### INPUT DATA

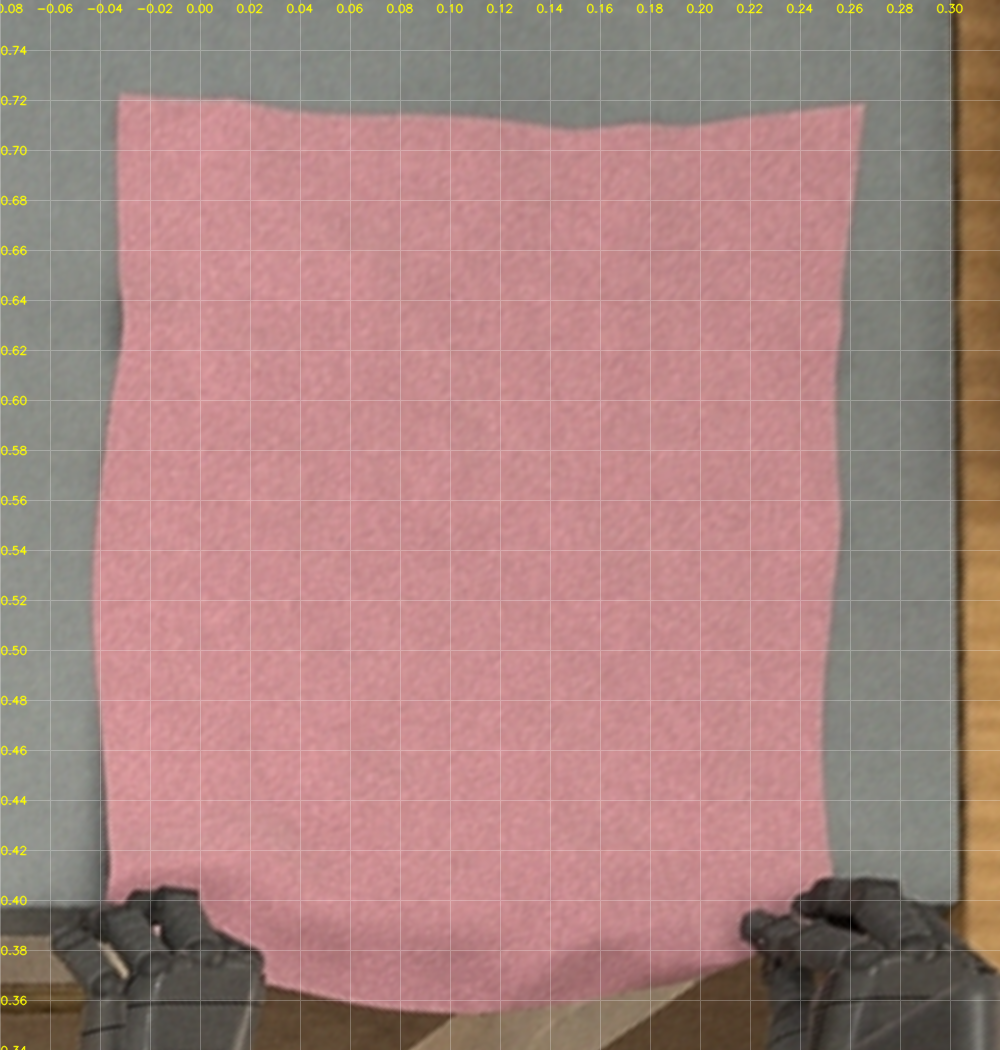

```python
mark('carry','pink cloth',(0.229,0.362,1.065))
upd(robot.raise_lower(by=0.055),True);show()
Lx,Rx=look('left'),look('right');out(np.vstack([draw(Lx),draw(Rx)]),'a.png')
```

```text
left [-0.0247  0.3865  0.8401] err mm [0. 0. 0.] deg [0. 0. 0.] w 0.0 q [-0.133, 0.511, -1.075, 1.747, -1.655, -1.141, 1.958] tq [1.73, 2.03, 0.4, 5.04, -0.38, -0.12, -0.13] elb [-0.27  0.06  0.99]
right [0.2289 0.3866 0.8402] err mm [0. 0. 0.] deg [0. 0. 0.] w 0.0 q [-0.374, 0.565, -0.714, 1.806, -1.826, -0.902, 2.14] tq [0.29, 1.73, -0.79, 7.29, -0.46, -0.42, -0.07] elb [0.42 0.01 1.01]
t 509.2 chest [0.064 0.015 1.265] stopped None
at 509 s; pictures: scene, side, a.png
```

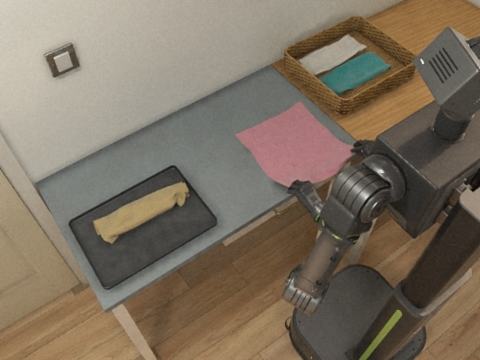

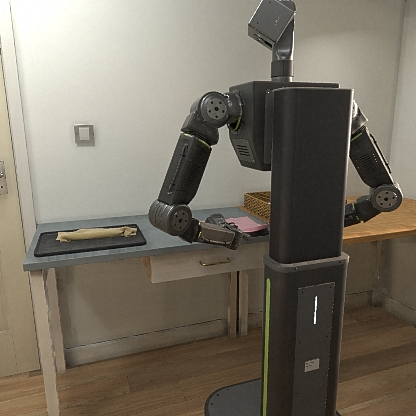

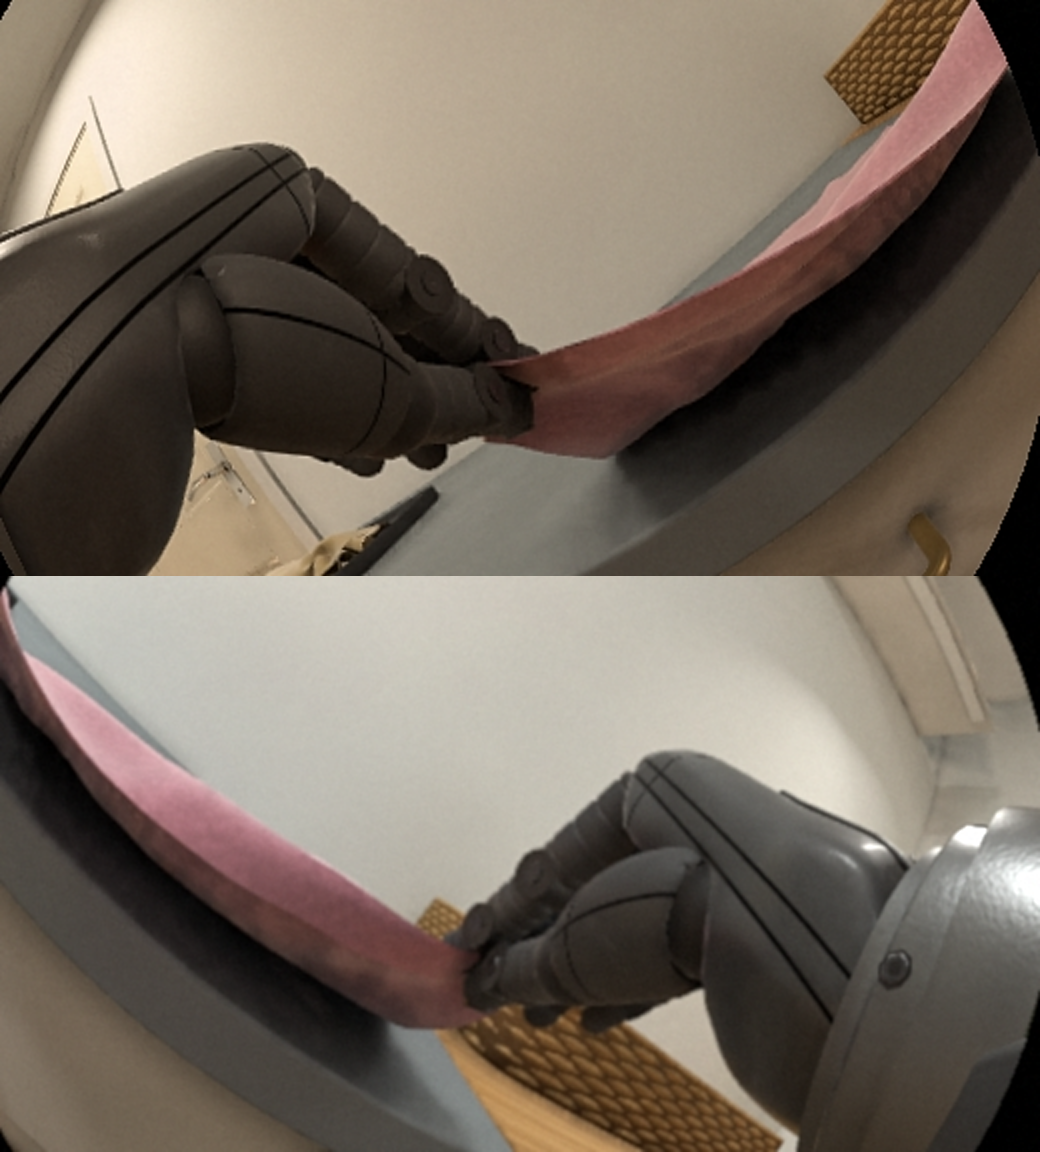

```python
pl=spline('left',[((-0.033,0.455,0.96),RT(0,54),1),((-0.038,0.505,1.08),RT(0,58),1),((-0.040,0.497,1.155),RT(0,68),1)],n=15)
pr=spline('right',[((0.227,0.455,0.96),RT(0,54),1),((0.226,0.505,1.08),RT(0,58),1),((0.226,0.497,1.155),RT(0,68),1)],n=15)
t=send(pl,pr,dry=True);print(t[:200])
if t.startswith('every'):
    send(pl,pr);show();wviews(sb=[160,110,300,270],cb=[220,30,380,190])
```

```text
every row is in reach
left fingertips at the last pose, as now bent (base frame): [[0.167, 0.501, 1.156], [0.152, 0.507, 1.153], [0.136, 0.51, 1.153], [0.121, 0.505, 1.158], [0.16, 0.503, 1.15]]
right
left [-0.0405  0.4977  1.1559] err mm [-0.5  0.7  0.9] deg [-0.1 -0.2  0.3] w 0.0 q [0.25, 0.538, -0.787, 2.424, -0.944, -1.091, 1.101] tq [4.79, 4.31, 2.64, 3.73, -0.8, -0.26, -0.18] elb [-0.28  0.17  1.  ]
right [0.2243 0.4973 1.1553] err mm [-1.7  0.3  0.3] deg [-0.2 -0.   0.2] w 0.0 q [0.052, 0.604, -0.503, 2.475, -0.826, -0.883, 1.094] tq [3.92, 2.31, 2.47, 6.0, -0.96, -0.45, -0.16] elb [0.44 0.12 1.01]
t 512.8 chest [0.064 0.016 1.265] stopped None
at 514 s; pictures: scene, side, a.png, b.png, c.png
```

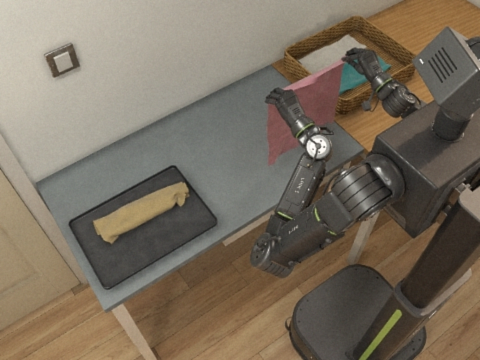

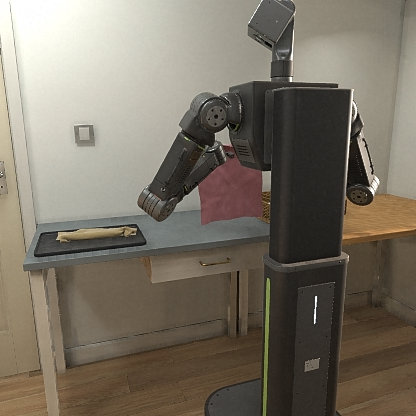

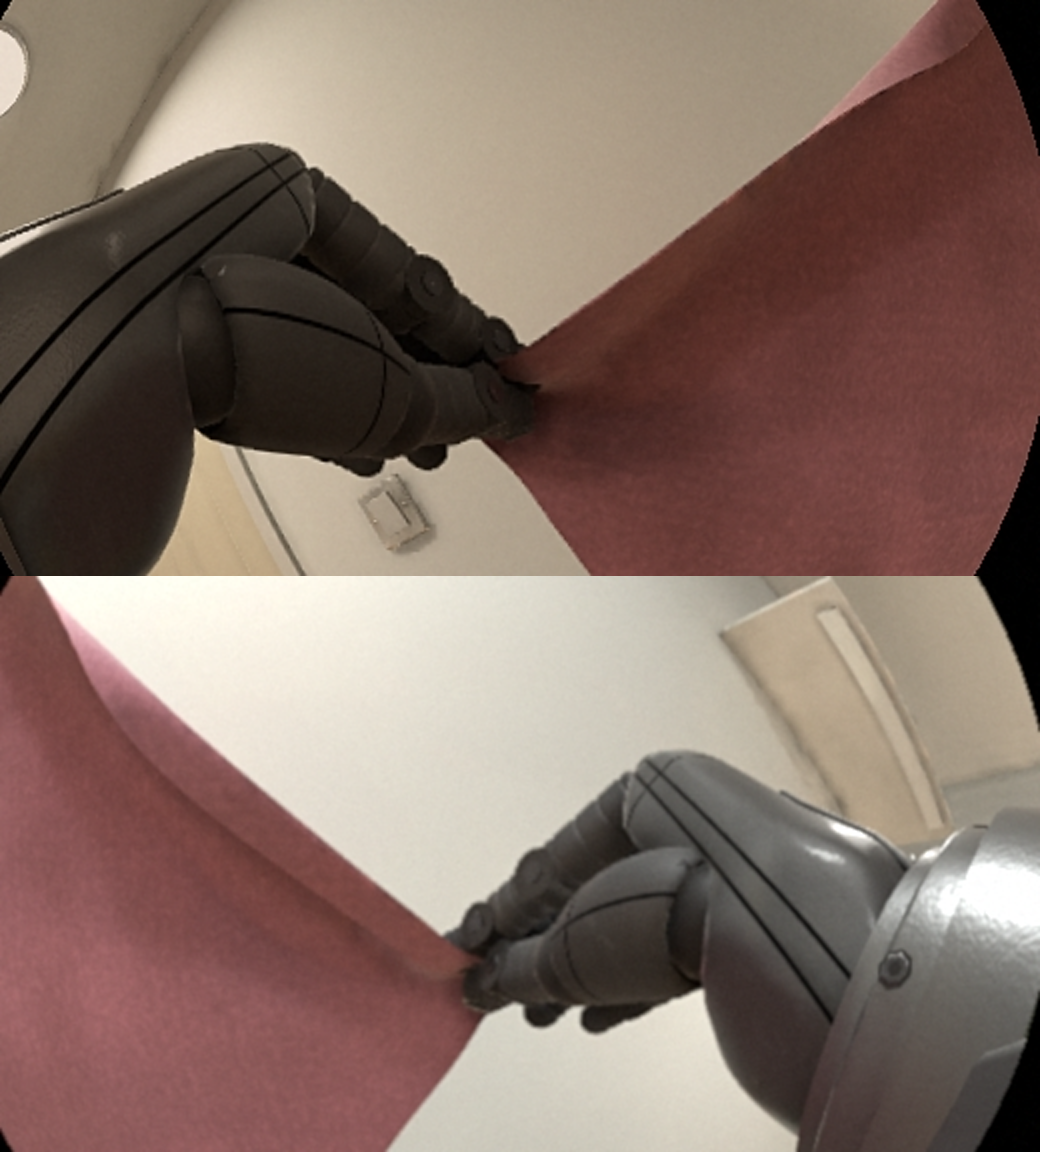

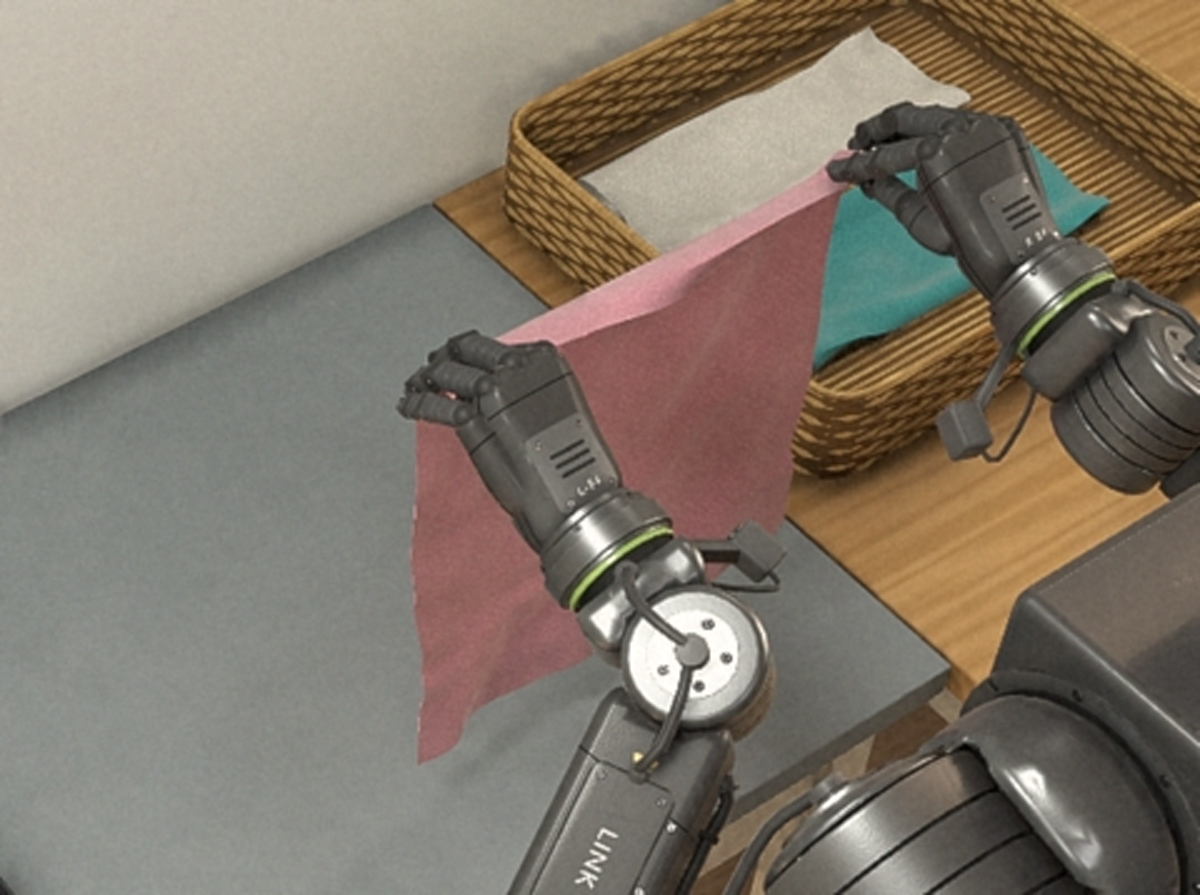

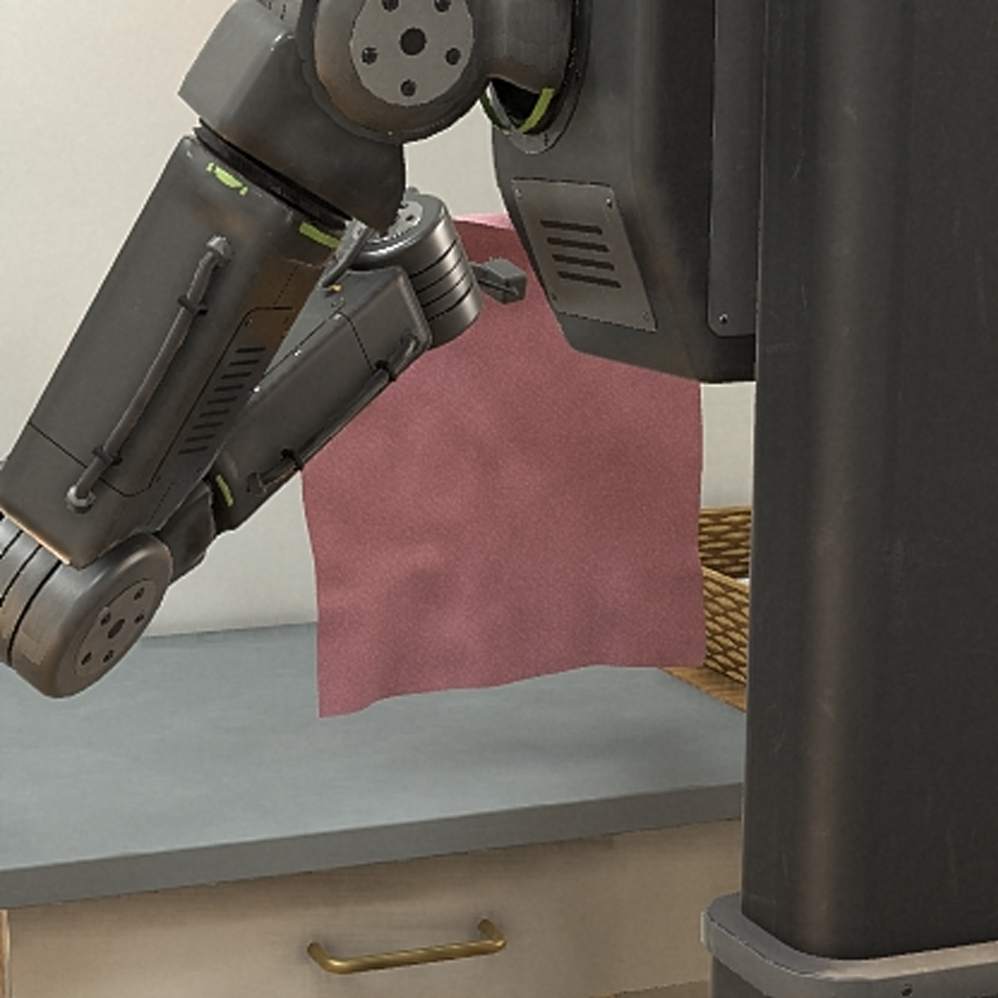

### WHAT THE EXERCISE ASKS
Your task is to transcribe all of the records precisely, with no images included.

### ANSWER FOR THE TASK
```python
mark('carry','pink cloth',(0.229,0.362,1.065))
upd(robot.raise_lower(by=0.055),True);show()
Lx,Rx=look('left'),look('right');out(np.vstack([draw(Lx),draw(Rx)]),'a.png')
```

```text
left [-0.0247  0.3865  0.8401] err mm [0. 0. 0.] deg [0. 0. 0.] w 0.0 q [-0.133, 0.511, -1.075, 1.747, -1.655, -1.141, 1.958] tq [1.73, 2.03, 0.4, 5.04, -0.38, -0.12, -0.13] elb [-0.27  0.06  0.99]
right [0.2289 0.3866 0.8402] err mm [0. 0. 0.] deg [0. 0. 0.] w 0.0 q [-0.374, 0.565, -0.714, 1.806, -1.826, -0.902, 2.14] tq [0.29, 1.73, -0.79, 7.29, -0.46, -0.42, -0.07] elb [0.42 0.01 1.01]
t 509.2 chest [0.064 0.015 1.265] stopped None
at 509 s; pictures: scene, side, a.png
```




```python
pl=spline('left',[((-0.033,0.455,0.96),RT(0,54),1),((-0.038,0.505,1.08),RT(0,58),1),((-0.040,0.497,1.155),RT(0,68),1)],n=15)
pr=spline('right',[((0.227,0.455,0.96),RT(0,54),1),((0.226,0.505,1.08),RT(0,58),1),((0.226,0.497,1.155),RT(0,68),1)],n=15)
t=send(pl,pr,dry=True);print(t[:200])
if t.startswith('every'):
    send(pl,pr);show();wviews(sb=[160,110,300,270],cb=[220,30,380,190])
```

```text
every row is in reach
left fingertips at the last pose, as now bent (base frame): [[0.167, 0.501, 1.156], [0.152, 0.507, 1.153], [0.136, 0.51, 1.153], [0.121, 0.505, 1.158], [0.16, 0.503, 1.15]]
right
left [-0.0405  0.4977  1.1559] err mm [-0.5  0.7  0.9] deg [-0.1 -0.2  0.3] w 0.0 q [0.25, 0.538, -0.787, 2.424, -0.944, -1.091, 1.101] tq [4.79, 4.31, 2.64, 3.73, -0.8, -0.26, -0.18] elb [-0.28  0.17  1.  ]
right [0.2243 0.4973 1.1553] err mm [-1.7  0.3  0.3] deg [-0.2 -0.   0.2] w 0.0 q [0.052, 0.604, -0.503, 2.475, -0.826, -0.883, 1.094] tq [3.92, 2.31, 2.47, 6.0, -0.96, -0.45, -0.16] elb [0.44 0.12 1.01]
t 512.8 chest [0.064 0.016 1.265] stopped None
at 514 s; pictures: scene, side, a.png, b.png, c.png
```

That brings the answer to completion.